So many issues..is it a loosing battle?
I don't know what to do anymore. it seems all dh & i do is fight lately. we went for a long walk yesterday so we could talk...pointless. I have a problem with my in-laws and sil hanging out with Bm...inviting her to family functions. It's thier drinking buddy.
Ss8 is the golden boy who poops rainbows to them but they barely see our son...thier other bio grandson. This weekend is bm's weekend... We were going with our bs to his brothers to swim...dh informed me he's bringing ss....I got upset and told him bs and I aren't going since he can't spend a day with just us. And...he pays cs for ss& his stepson..but his stepson just turned 18& graduated and is not going to post secondary.. So cs should end by the court order..he's still paying it..said Bm told him until sept...wtf..it doesn't work that way. He barely contributes to our household between his cs and bankruptcy there isn't much so he's throwing away $300 to her for 3 months she's not entitled.... I feel like its me against him and his family
He's being a crappy partner
He's being a crappy partner and his family has inappropriate boundaries. It hurts when one grandchild is clearly favored over another. I'm sorry you are in this position.

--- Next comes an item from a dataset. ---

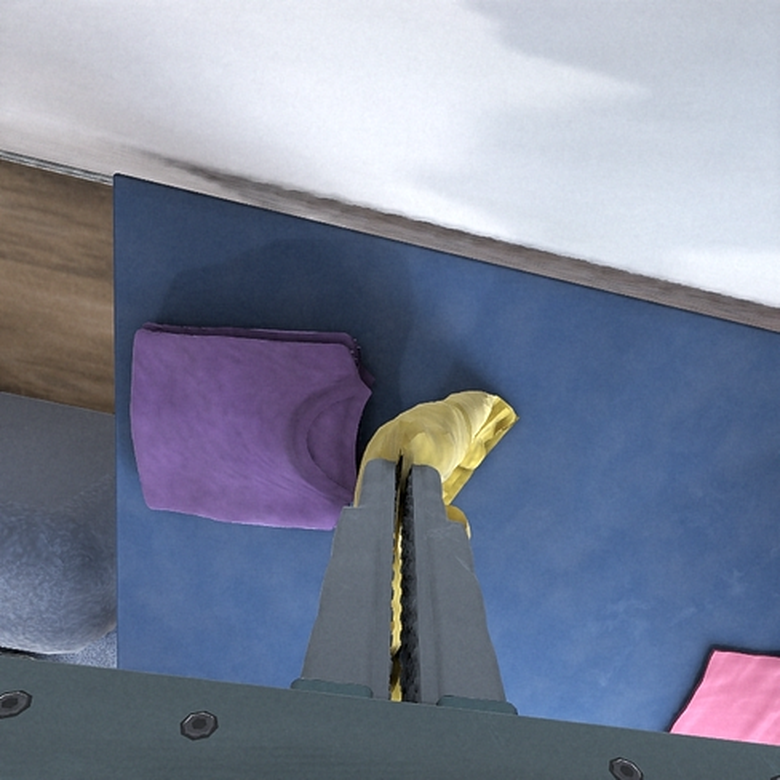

What you do have control over is not covering any shortage of his. If he chooses to pay CS which is really spousal support at this time, you should not use your money. I had to tell my DH that I considered CS to be spousal support after CS is legally done. And if he wanted to support another woman, then he needed to go move back into the house he gave her. It lit a fire under his butt and he got filed to end CS. Btw, make sure you don't have to have a court order to end CS. Even if it specifically states in the order, some states require a formal filing to end CS.
You can't control your in laws but you don't have to be anywhere you don't want to be or that is not a good environment for your child. Let them have BM'S drunk arse and avoidance interactions where she will be present.

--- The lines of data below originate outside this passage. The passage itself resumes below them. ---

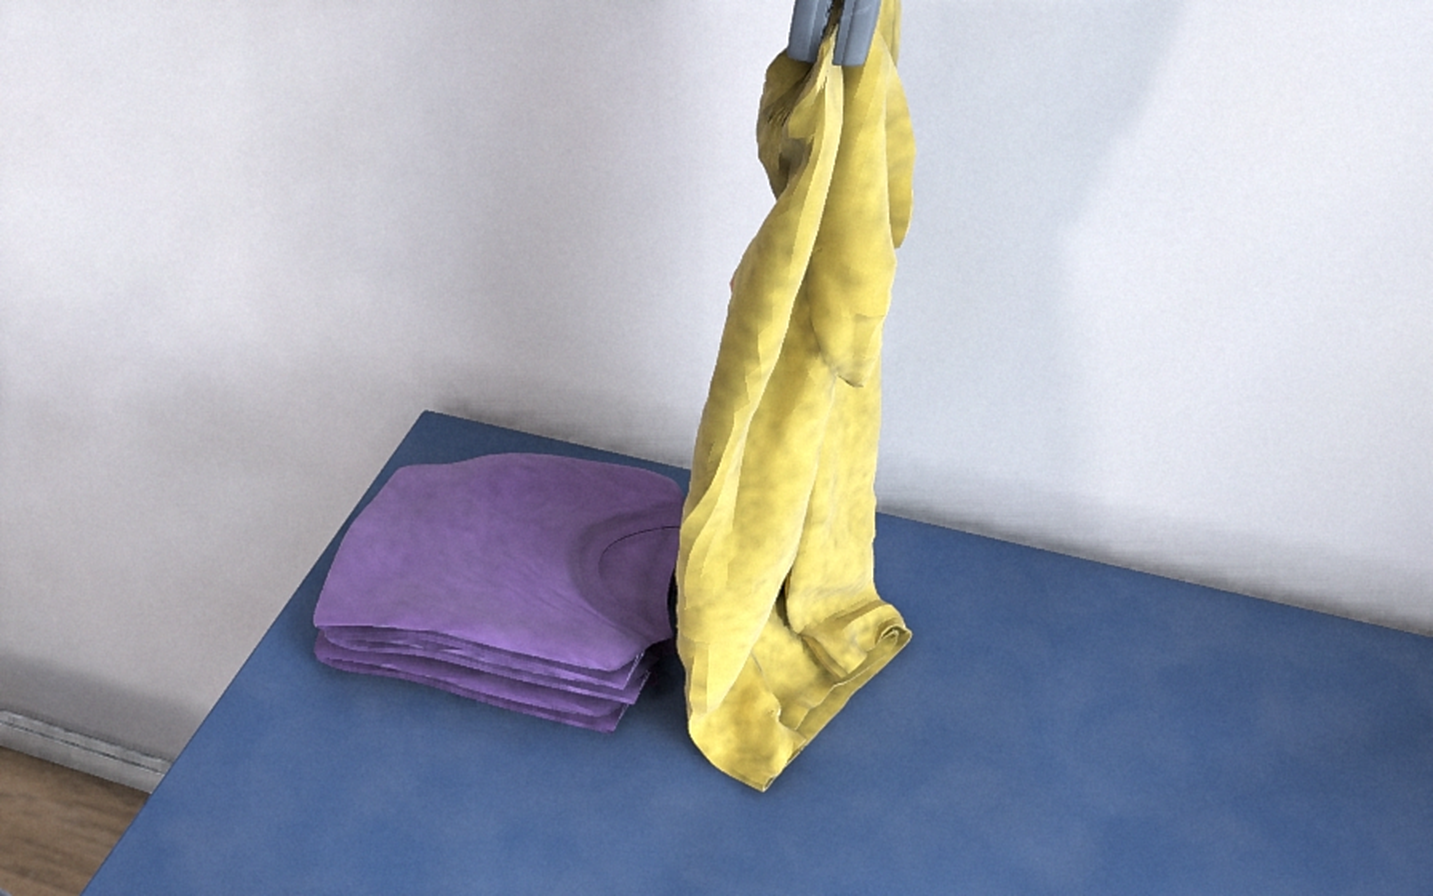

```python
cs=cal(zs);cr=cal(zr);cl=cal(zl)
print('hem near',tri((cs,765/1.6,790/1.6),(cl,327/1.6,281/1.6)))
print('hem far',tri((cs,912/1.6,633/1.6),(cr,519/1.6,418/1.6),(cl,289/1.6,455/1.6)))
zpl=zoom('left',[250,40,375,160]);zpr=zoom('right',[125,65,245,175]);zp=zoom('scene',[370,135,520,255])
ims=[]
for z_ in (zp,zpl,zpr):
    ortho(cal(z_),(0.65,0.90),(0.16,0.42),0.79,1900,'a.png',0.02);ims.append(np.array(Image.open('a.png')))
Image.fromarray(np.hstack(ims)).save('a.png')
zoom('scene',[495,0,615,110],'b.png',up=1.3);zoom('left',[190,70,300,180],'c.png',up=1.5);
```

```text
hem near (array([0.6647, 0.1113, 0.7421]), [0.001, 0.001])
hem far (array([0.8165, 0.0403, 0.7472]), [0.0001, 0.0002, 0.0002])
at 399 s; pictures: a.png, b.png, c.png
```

Only you know if it's a loosing battle. I'm for evening the plating field : have an exit strategy and start getting the means together. That way you feel strong enough to express what you want, and most importantly, what you need.
Sounds like the age old issue
Sounds like the age old issue that he would rather placate BM than make the new wife happy.
Wow...thanks for telling me
Wow...thanks for telling me I'm ridiculous... Unbelievable. I did deal with the cs in May....got him all the papers to end in June..Bm told him she wants until end of August even though she is not entitled... He didn't argue. I know I can't control my in-laws..but expecting my son thier bio grandson to be treated equal is not ridiculous I think.
^^^^^ this is actually good
^^^^^ this is actually good advice ^^^^^^
Some of my inlaws have never even met my bios with dh, yet never miss a beat with skids. You know what, I wouldn't want them anywhere near my bios anyways. But in my situation dh has cut them out of his life. Not because I have asked him to, but because he has is too busy focusing on his family with me.
Your dh needs to realize that you will be raising a family together and will hopefully be together for the rest of your lives. His ties to mommy and daddy should not take precedence before you.
But please know that even if he cuts them out of his life, they will still have a good relationship with skid due to bm. The simple solution to that is you don't let your kid feel like an imposition and keep your kid around those who love the child.
Another thing, all grandkids are not treated equally. Kids can have the same parents and a grandparent may feel closer to a certain grandkids.
As for the money issue, wtf! He actually was paying for an ex stepson. I don't have any advice there. I would have some major resentment over that.